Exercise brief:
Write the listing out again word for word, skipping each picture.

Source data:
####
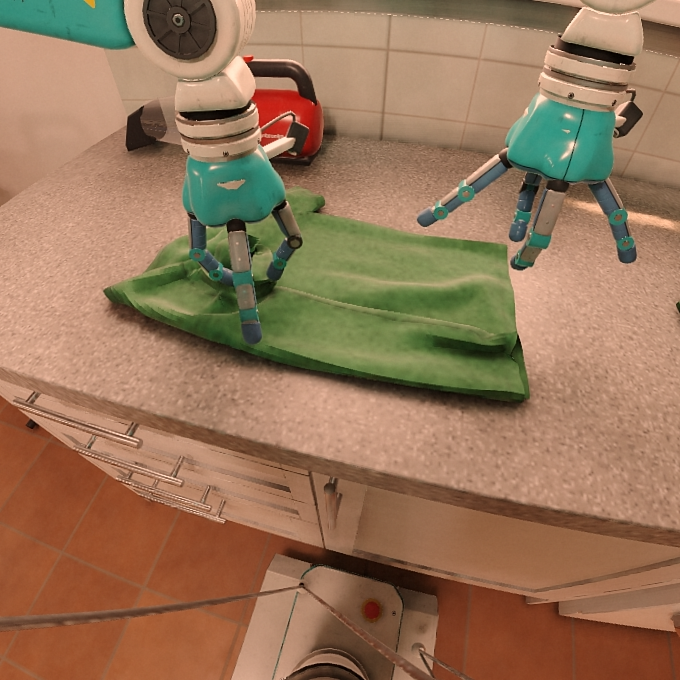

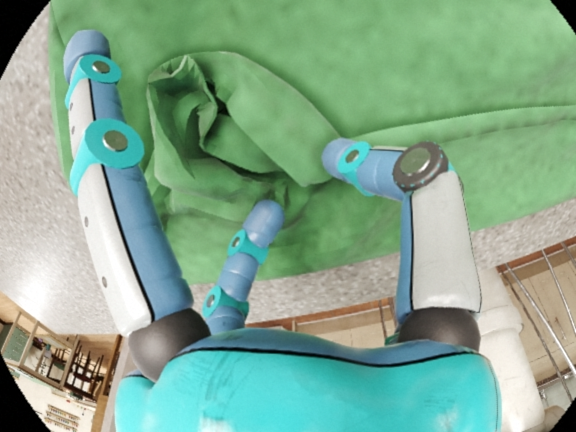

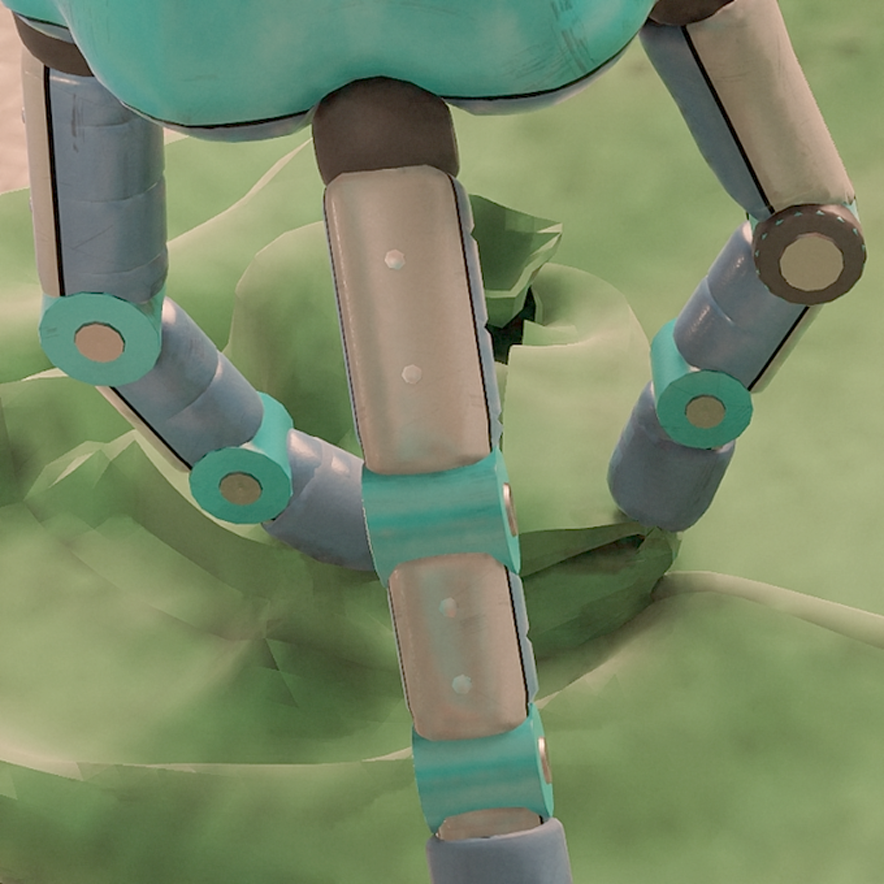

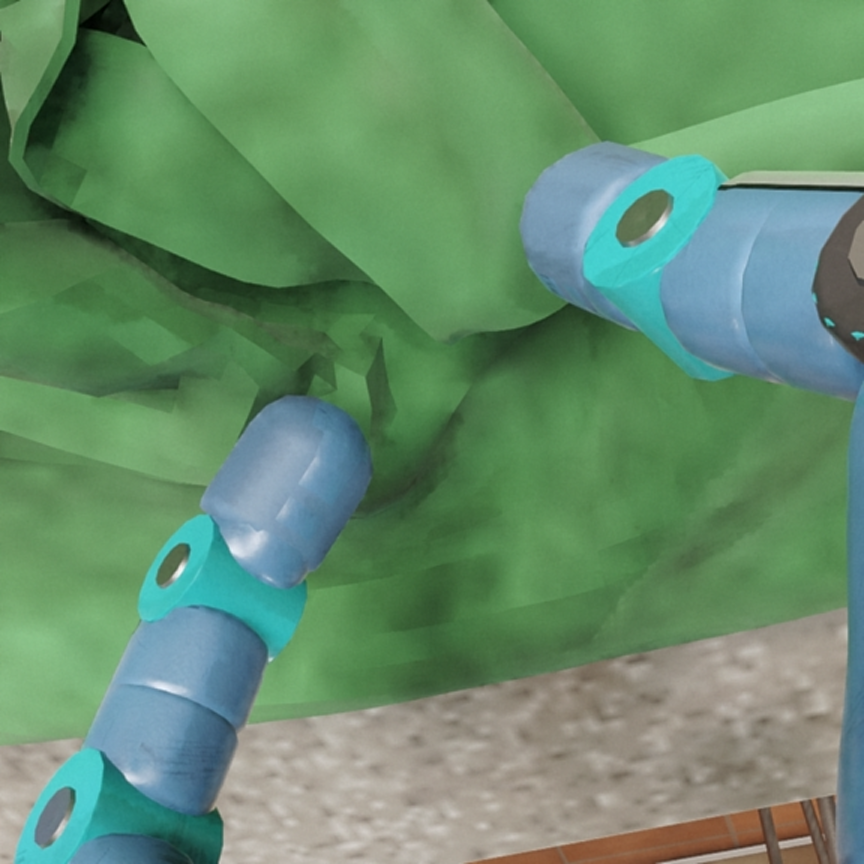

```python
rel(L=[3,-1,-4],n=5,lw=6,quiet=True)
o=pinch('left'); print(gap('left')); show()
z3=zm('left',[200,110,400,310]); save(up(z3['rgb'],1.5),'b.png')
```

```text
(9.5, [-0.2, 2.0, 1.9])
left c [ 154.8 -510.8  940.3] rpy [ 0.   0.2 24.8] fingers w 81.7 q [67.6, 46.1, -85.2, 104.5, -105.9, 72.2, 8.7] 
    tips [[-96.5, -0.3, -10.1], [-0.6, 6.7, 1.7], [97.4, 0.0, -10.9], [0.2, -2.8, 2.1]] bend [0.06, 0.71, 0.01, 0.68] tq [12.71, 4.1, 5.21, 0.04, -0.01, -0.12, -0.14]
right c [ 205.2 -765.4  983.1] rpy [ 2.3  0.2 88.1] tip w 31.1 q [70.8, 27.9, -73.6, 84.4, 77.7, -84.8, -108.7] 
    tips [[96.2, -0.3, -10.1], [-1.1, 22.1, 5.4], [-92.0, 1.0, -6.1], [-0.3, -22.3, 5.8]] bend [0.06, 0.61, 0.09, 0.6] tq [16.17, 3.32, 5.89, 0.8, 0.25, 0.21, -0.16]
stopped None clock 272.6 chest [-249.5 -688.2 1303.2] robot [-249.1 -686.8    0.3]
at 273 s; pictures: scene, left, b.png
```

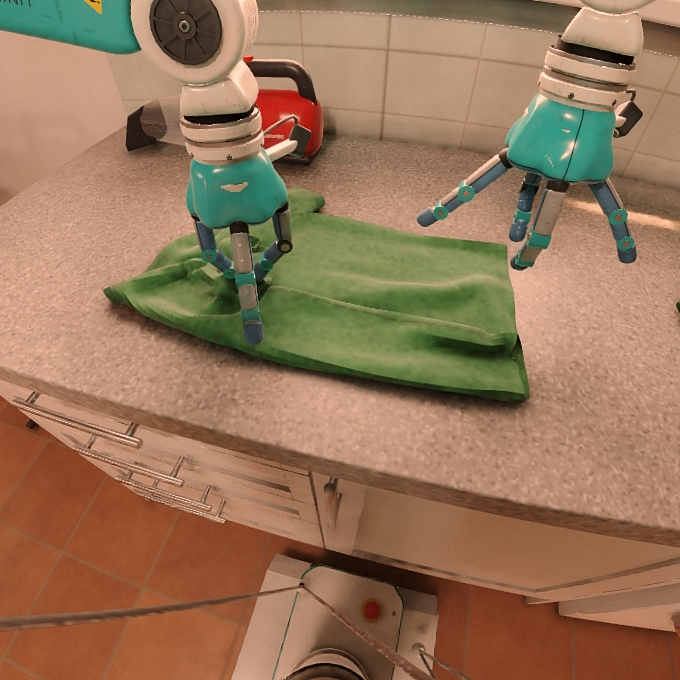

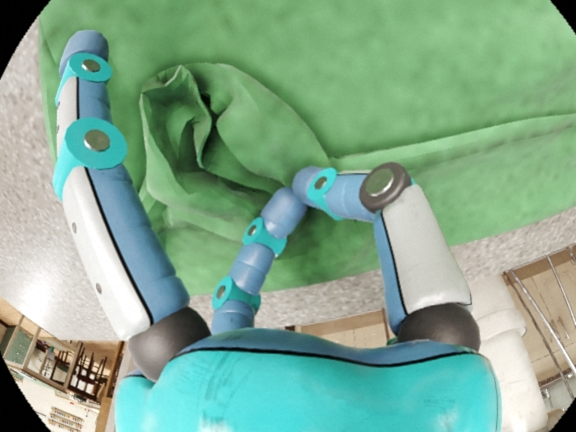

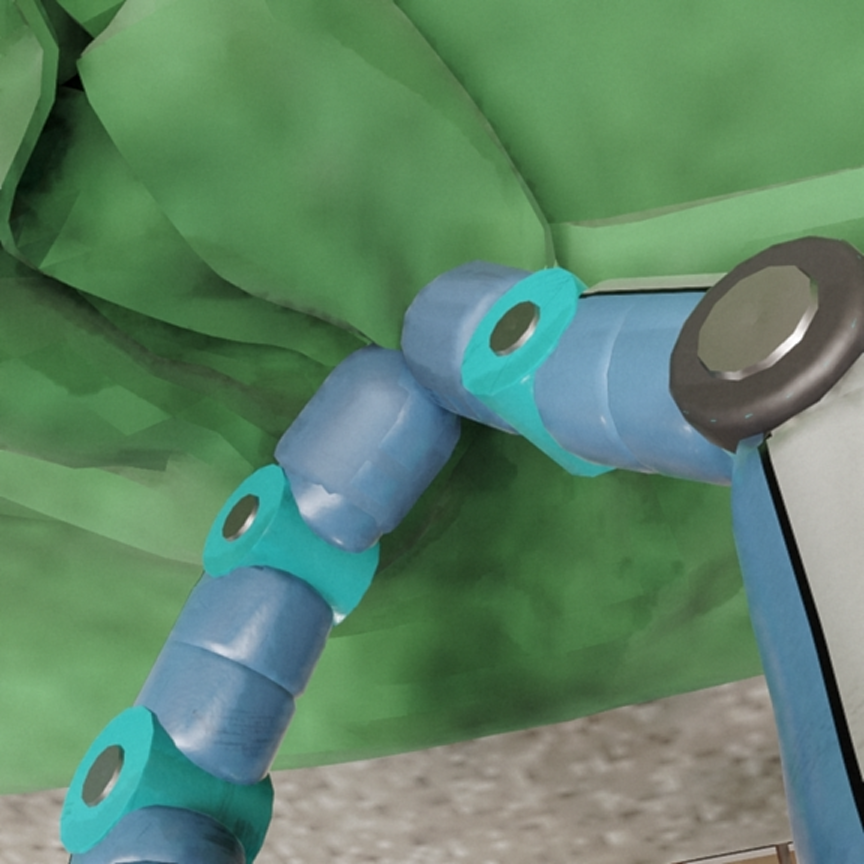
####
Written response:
```python
rel(L=[3,-1,-4],n=5,lw=6,quiet=True)
o=pinch('left'); print(gap('left')); show()
z3=zm('left',[200,110,400,310]); save(up(z3['rgb'],1.5),'b.png')
```

```text
(9.5, [-0.2, 2.0, 1.9])
left c [ 154.8 -510.8  940.3] rpy [ 0.   0.2 24.8] fingers w 81.7 q [67.6, 46.1, -85.2, 104.5, -105.9, 72.2, 8.7] 
    tips [[-96.5, -0.3, -10.1], [-0.6, 6.7, 1.7], [97.4, 0.0, -10.9], [0.2, -2.8, 2.1]] bend [0.06, 0.71, 0.01, 0.68] tq [12.71, 4.1, 5.21, 0.04, -0.01, -0.12, -0.14]
right c [ 205.2 -765.4  983.1] rpy [ 2.3  0.2 88.1] tip w 31.1 q [70.8, 27.9, -73.6, 84.4, 77.7, -84.8, -108.7] 
    tips [[96.2, -0.3, -10.1], [-1.1, 22.1, 5.4], [-92.0, 1.0, -6.1], [-0.3, -22.3, 5.8]] bend [0.06, 0.61, 0.09, 0.6] tq [16.17, 3.32, 5.89, 0.8, 0.25, 0.21, -0.16]
stopped None clock 272.6 chest [-249.5 -688.2 1303.2] robot [-249.1 -686.8    0.3]
at 273 s; pictures: scene, left, b.png
```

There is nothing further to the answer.